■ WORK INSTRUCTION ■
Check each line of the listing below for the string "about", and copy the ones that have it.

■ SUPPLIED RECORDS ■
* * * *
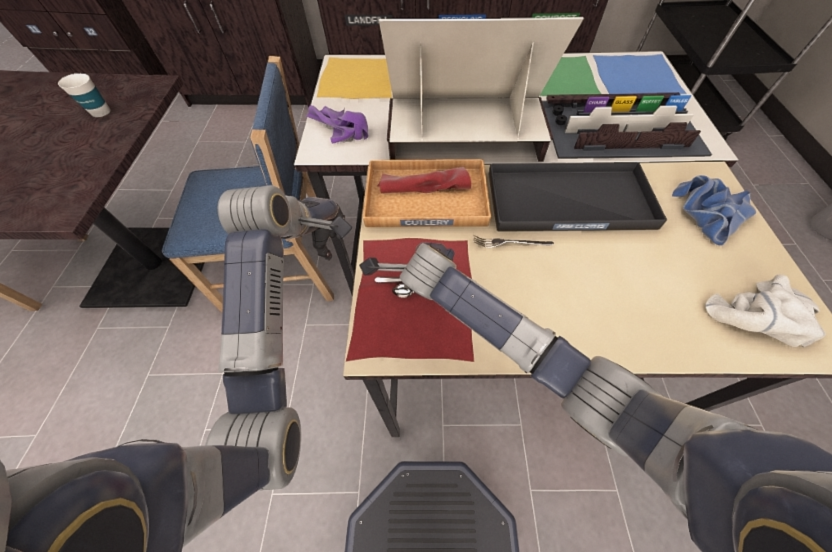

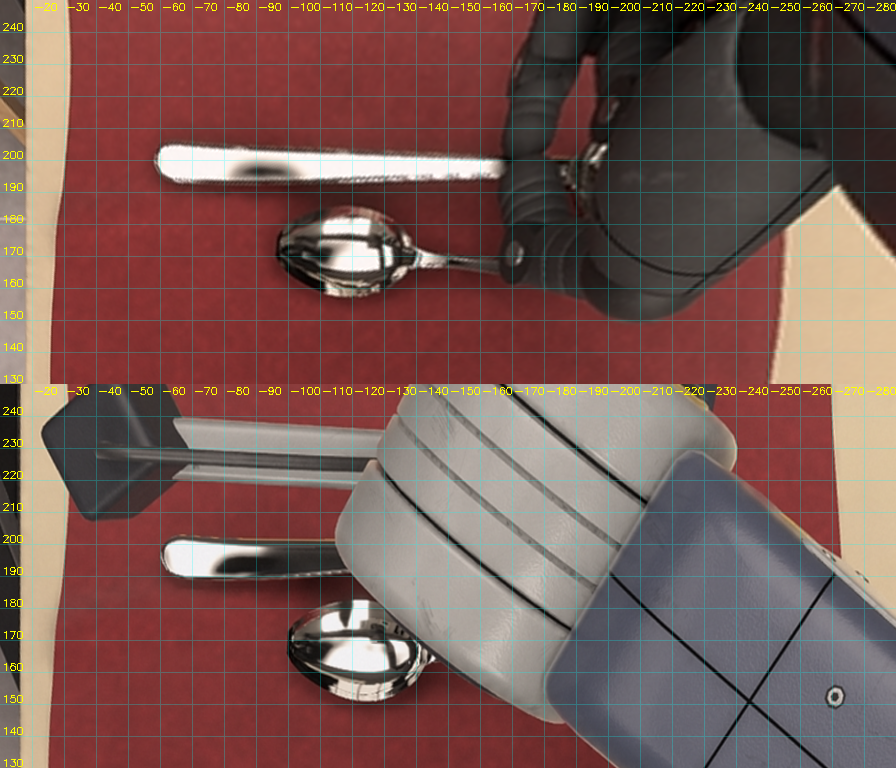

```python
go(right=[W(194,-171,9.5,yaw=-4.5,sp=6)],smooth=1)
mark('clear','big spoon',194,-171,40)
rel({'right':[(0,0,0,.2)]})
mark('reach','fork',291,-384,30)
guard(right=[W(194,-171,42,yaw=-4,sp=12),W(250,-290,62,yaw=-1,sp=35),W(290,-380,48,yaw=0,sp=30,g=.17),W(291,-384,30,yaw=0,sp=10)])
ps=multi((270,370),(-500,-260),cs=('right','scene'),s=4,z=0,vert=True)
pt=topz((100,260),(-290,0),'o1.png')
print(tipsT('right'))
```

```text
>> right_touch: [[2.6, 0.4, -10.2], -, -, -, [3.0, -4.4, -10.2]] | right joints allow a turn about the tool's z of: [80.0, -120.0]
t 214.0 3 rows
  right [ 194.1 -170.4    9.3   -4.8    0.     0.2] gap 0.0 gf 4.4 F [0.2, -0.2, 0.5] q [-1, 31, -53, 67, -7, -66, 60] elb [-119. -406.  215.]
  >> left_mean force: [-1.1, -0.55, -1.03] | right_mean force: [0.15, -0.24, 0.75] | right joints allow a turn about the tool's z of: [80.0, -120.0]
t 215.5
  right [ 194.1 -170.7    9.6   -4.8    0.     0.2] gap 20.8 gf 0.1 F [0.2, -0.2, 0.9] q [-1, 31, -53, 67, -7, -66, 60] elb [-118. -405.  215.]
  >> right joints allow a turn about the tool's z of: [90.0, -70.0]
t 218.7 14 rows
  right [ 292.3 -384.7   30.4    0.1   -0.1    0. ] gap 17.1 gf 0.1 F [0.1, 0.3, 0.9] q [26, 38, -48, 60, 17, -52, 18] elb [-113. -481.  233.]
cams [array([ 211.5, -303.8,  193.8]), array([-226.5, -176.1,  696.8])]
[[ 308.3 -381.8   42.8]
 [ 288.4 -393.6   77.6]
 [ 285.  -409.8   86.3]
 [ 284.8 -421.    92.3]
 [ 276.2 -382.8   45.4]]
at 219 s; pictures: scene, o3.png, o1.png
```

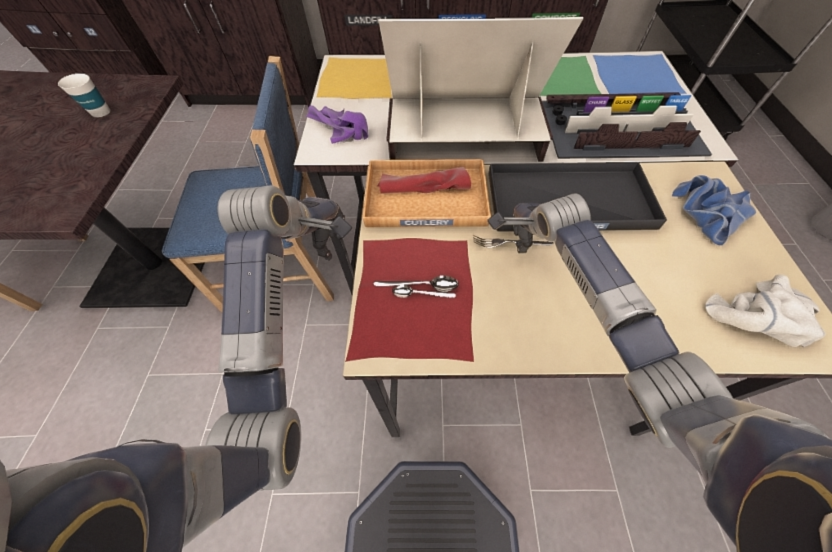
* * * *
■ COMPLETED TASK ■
>> right_touch: [[2.6, 0.4, -10.2], -, -, -, [3.0, -4.4, -10.2]] | right joints allow a turn about the tool's z of: [80.0, -120.0]
  >> left_mean force: [-1.1, -0.55, -1.03] | right_mean force: [0.15, -0.24, 0.75] | right joints allow a turn about the tool's z of: [80.0, -120.0]
  >> right joints allow a turn about the tool's z of: [90.0, -70.0]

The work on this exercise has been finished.